WNBA All-Star Chiney Ogwumike Has Media Game

LOS ANGELES -- The basketball world is buzzing, and so is Chiney Ogwumike’s phone. It’s June 30, 2019, the opening day of arguably the most remarkable free agent period in NBA history. While Chiney is busy balling for the Los Angeles Sparks against the Chicago Sky during a WNBA matinee at Staples Center, her agent, Allison Galer of Disrupt The Game, is texting her updates about Kevin Durant and Kyrie Irving committing to the Brooklyn Nets, Kemba Walker leaving Charlotte for the Boston Celtics, Al Horford signing with the Philadelphia 76ers and more.

Chiney sneaks a peek at her phone during halftime, but mostly keeps the news to herself. Once the Sparks secure their 94-69 victory—with the support of Chiney’s 10 points and seven rebounds—the updates continue to roll in. Her first job of the day is almost done, but thanks to that W, she’s got more work to do.

Chiney's phone keeps buzzing while she answers questions from reporters in the locker room. As Chiney and her older sister, fellow Sparks star Nneka Ogwumike, sign autographs for fans following the postgame media session, Allison hovers nearby, talking through more moves as they pop up on Twitter.

After a quick shower and outfit change, Chiney hustles out of Staples Center, fetches her “go bag” from the trunk of her car and continues across Chick Hearn Court, her agent and agent’s assistant, Josh Rosen, in tow.
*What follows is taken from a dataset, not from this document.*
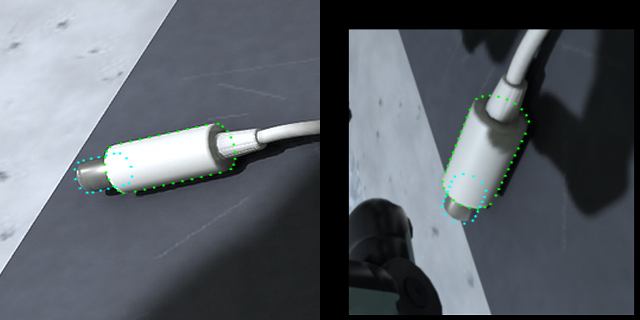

With each step, Chiney cycles through the pros and cons of each signing and trade, both in her head and with her team. She’s in a hurry, but not so much that she can’t stop to sign a couple more autographs for fans who come up to her at LA Live.

“At the end of the day, that is what matters most,” she tells CloseUp360 now.

A few more strides, and Chiney is right where she needs to be: at ESPN’s LA studios, preparing for a guest spot on The Jump’s free agency special. She has just 20 minutes to change again, hop into hair and makeup and be camera-ready—which, of course, includes staying on top of the transactions of the day.

It’s a frenzy, for sure, but it's nothing new for Chiney. By now, she’s well practiced at juggling her two jobs, as a professional athlete and sports commentator, even when doing both of them on the same day, in rapid succession.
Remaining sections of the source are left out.